WBS merupakan sistem pengaduan internal yang terintegrasi dengan platform 1 Data Pendidikan Kalimantan Tengah (PENA Kalteng). Melalui sistem ini, warga sekolah memiliki akses untuk menyampaikan berbagai laporan, aspirasi, maupun keluhan terkait layanan pendidikan secara aman dan terstruktur.
Kepala Dinas Pendidikan Provinsi Kalimantan Tengah Muhammad Reza Prabowo, dalam sambutan yang dibacakan Kepala BTIKP Apni Ranti, menyampaikan bahwa pembangunan pendidikan tidak cukup hanya berfokus pada peningkatan mutu akademik dan fasilitas belajar, tetapi juga harus dibarengi dengan penguatan nilai-nilai integritas dan keterbukaan.

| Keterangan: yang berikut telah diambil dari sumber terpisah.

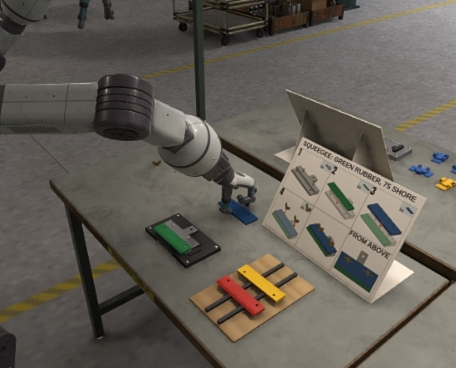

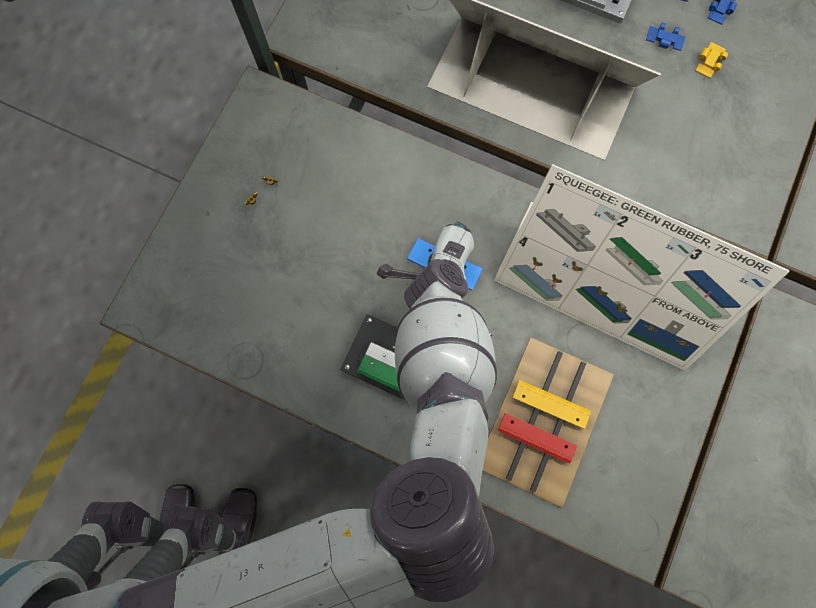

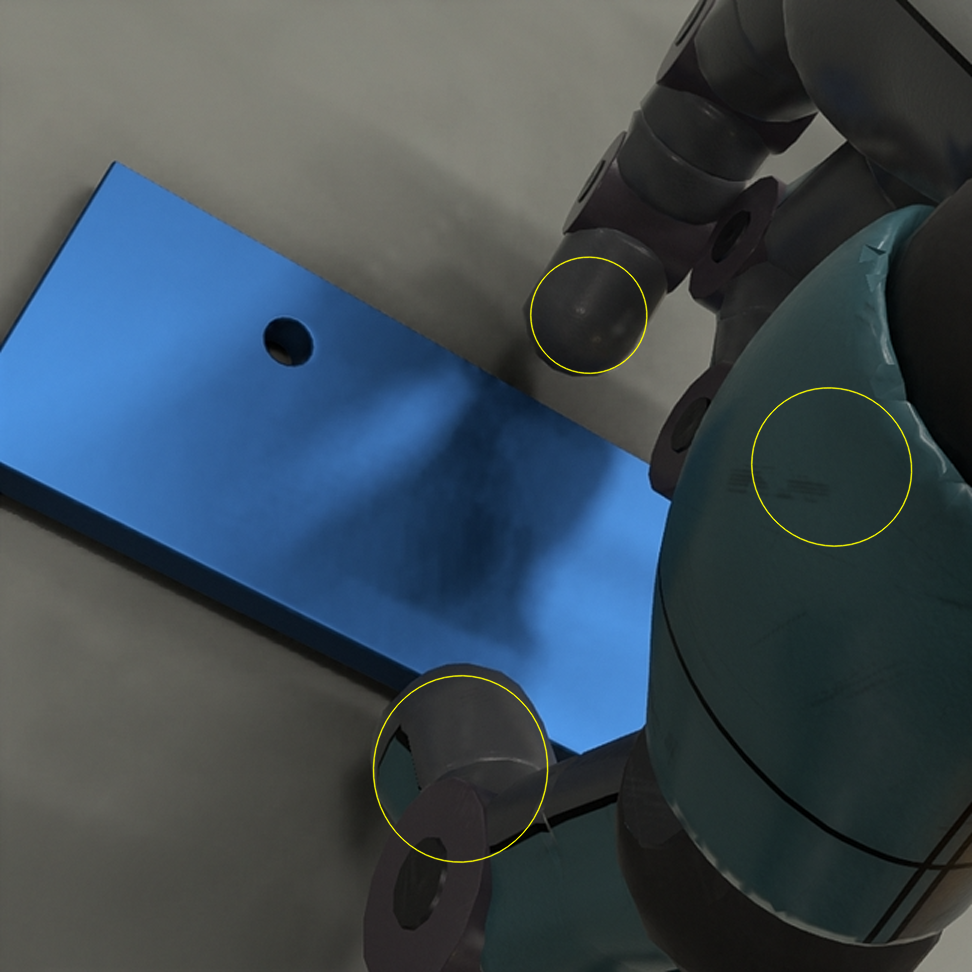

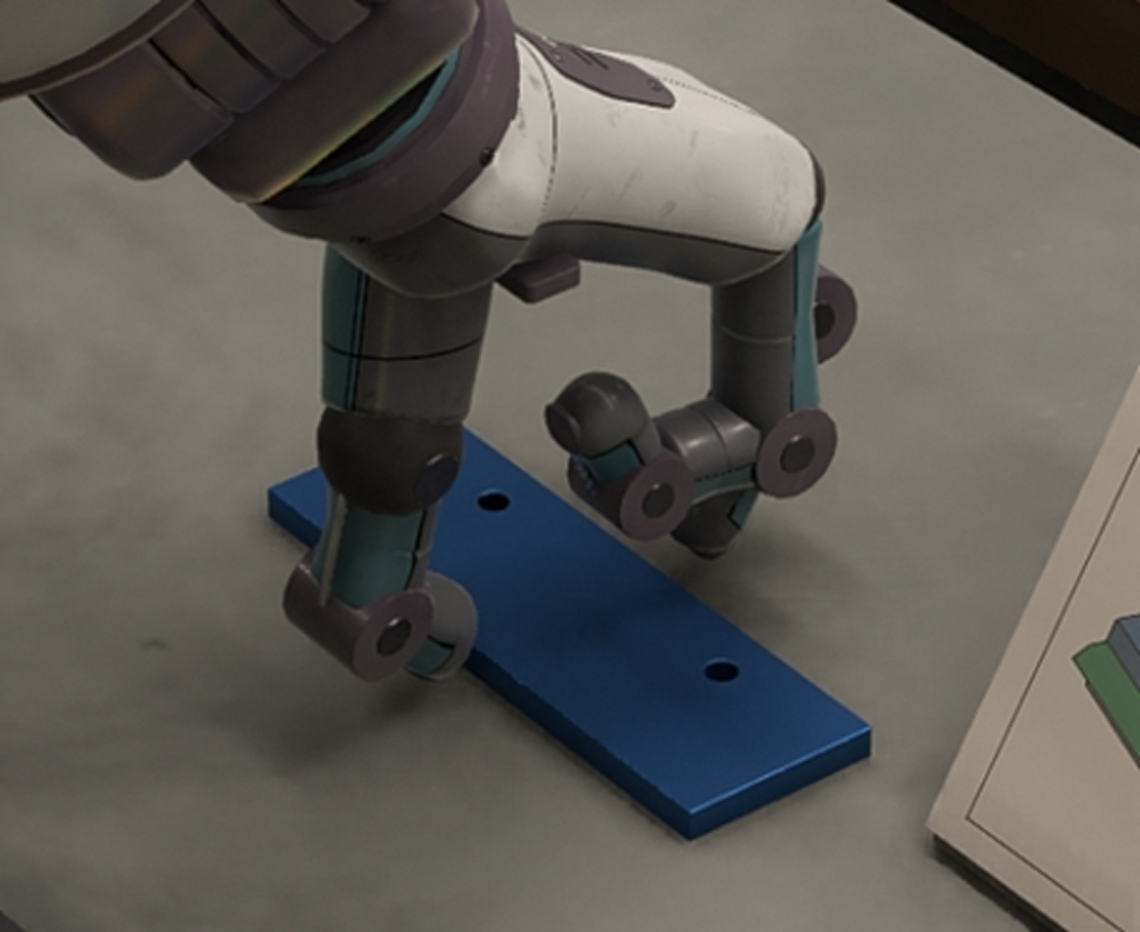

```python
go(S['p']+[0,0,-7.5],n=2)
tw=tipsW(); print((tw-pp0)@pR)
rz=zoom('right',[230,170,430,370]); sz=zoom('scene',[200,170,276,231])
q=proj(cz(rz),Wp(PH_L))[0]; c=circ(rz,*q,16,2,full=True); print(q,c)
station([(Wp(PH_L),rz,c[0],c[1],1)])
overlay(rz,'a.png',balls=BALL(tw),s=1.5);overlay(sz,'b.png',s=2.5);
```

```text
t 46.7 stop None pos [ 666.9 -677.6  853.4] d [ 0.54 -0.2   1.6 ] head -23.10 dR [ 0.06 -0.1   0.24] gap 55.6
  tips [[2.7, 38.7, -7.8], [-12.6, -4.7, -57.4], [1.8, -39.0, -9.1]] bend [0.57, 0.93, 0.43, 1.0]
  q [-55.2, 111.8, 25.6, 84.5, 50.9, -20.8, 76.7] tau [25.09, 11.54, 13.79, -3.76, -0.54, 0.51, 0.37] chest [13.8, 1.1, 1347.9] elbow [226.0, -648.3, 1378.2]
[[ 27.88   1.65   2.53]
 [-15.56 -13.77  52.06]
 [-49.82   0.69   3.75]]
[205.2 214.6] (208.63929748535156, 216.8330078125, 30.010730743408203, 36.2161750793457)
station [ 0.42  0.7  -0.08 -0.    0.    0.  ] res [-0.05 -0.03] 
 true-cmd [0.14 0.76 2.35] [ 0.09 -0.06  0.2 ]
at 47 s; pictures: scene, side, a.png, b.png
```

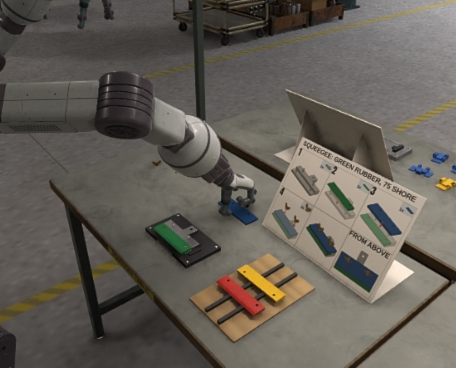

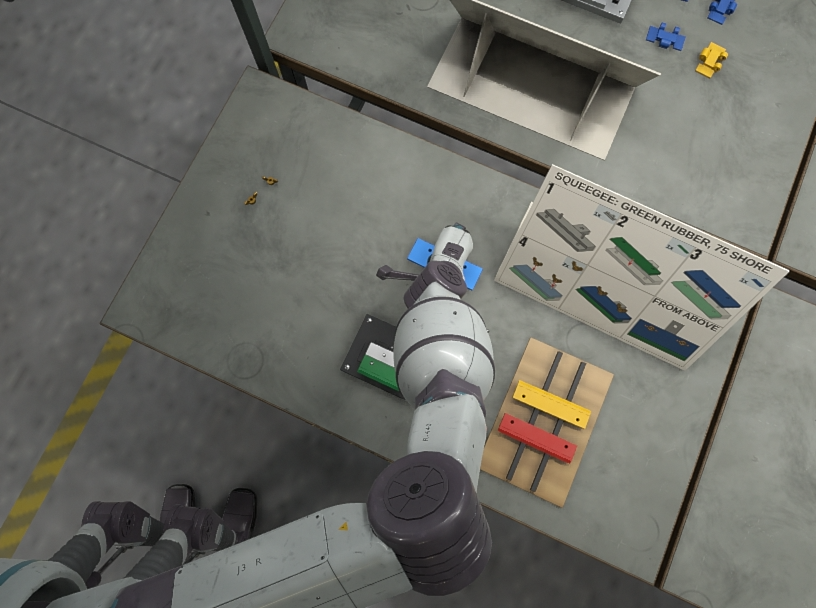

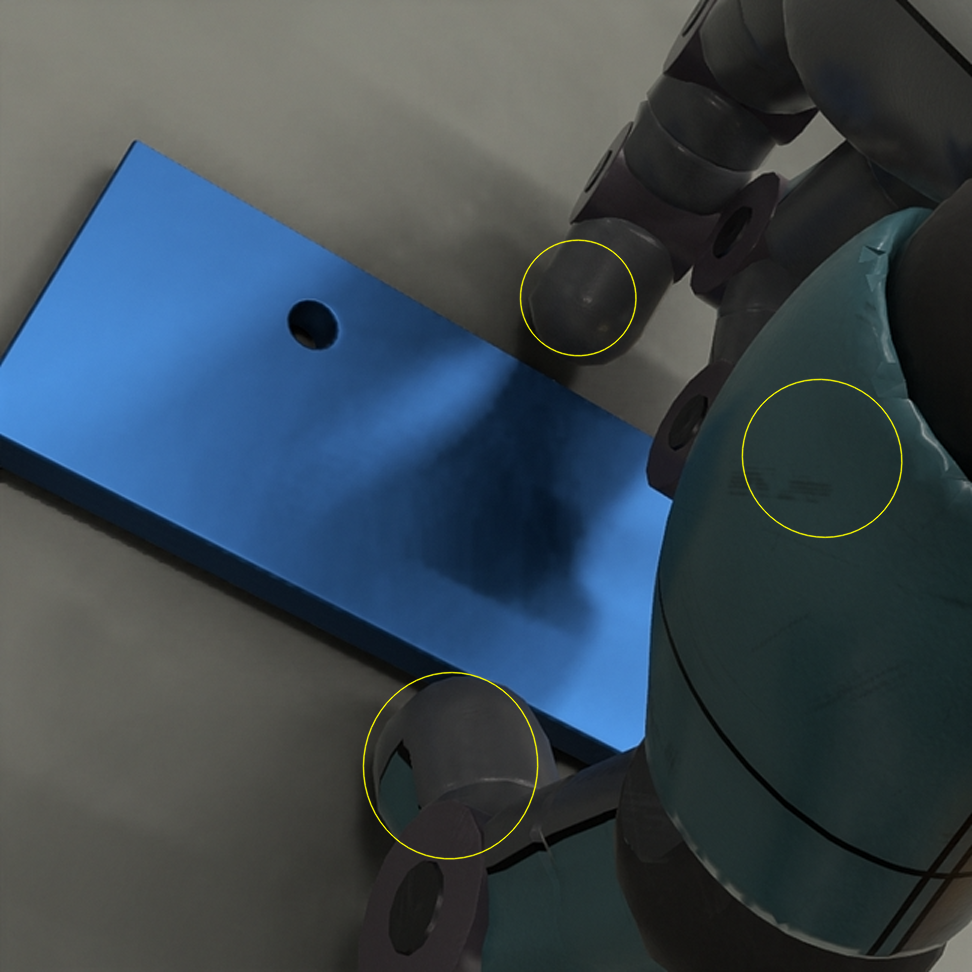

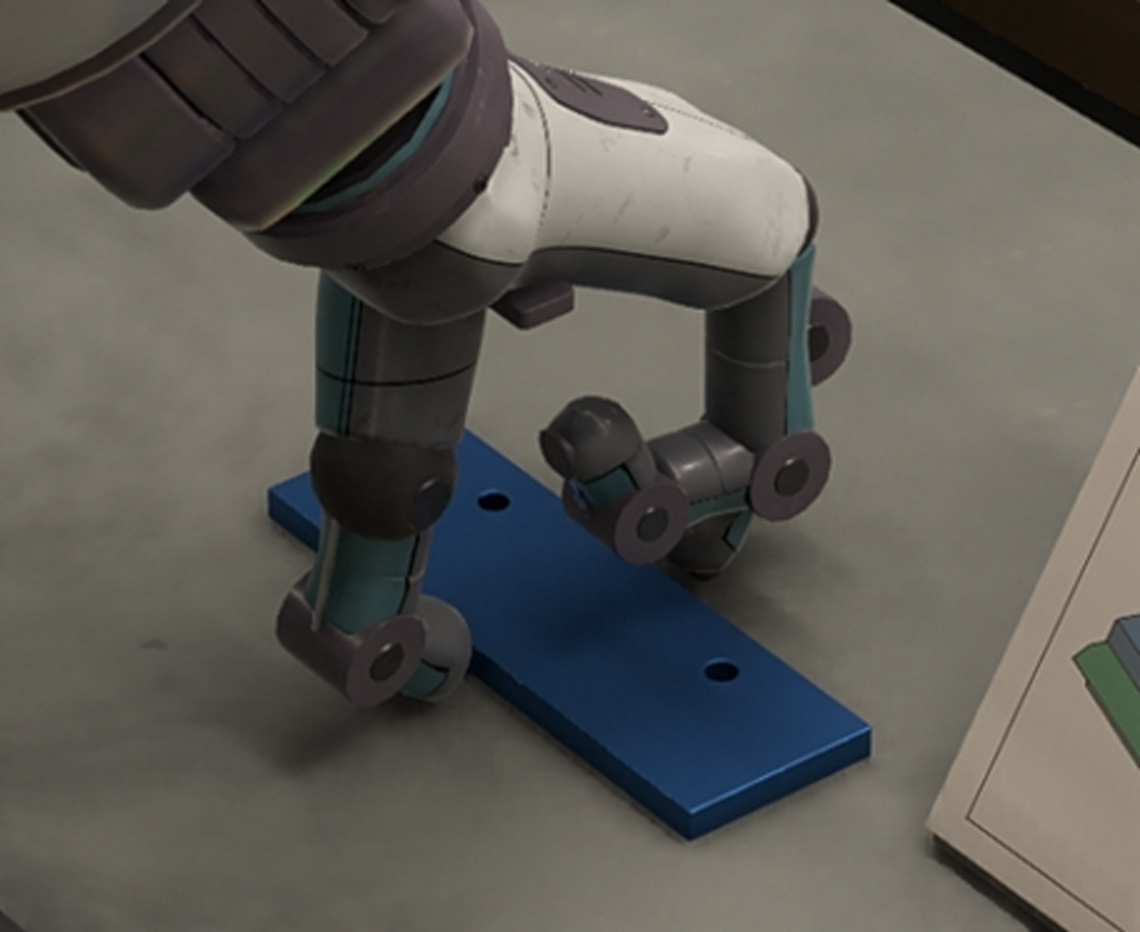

Menurutnya, WBS menjadi instrumen penting untuk memastikan setiap suara dari warga sekolah dapat tersampaikan dan memperoleh tindak lanjut yang jelas. Sistem ini juga memberikan ruang bagi peserta didik, guru, maupun tenaga kependidikan untuk melaporkan berbagai persoalan yang terjadi di lingkungan pendidikan secara bertanggung jawab.
“Setiap laporan yang masuk akan diproses melalui mekanisme yang terukur dan dapat dipertanggungjawabkan. Karena itu, laporan yang disampaikan harus berdasarkan fakta dan bukti yang valid,” ujarnya.
Selain mendukung transparansi, WBS juga dirancang untuk memperkuat pengambilan keputusan berbasis data. Seluruh laporan yang diterima akan diolah menjadi informasi yang dapat membantu Dinas Pendidikan mengidentifikasi persoalan pendidikan di berbagai wilayah Kalimantan Tengah.
Melalui pemetaan data secara geospasial, pemerintah dapat mengetahui daerah-daerah yang memerlukan perhatian lebih sehingga kebijakan dan program pendidikan dapat disusun secara lebih tepat sasaran.
Program ini menjadi bagian dari transformasi digital sektor pendidikan yang terus didorong Pemerintah Provinsi Kalimantan Tengah di bawah kepemimpinan Gubernur Agustiar Sabran dan Wakil Gubernur Edy Pratowo.
Disdik Kalteng berharap sosialisasi tersebut mampu meningkatkan pemahaman seluruh warga sekolah mengenai fungsi dan mekanisme WBS, sekaligus menumbuhkan keberanian untuk menyampaikan laporan apabila menemukan permasalahan dalam penyelenggaraan pendidikan.
Dengan hadirnya WBS yang terintegrasi dalam PENA Kalteng, budaya keterbukaan dan pengawasan partisipatif di lingkungan pendidikan diharapkan semakin kuat demi terwujudnya layanan pendidikan yang berkualitas, adil, dan berintegritas di Kalimantan Tengah.(kaer)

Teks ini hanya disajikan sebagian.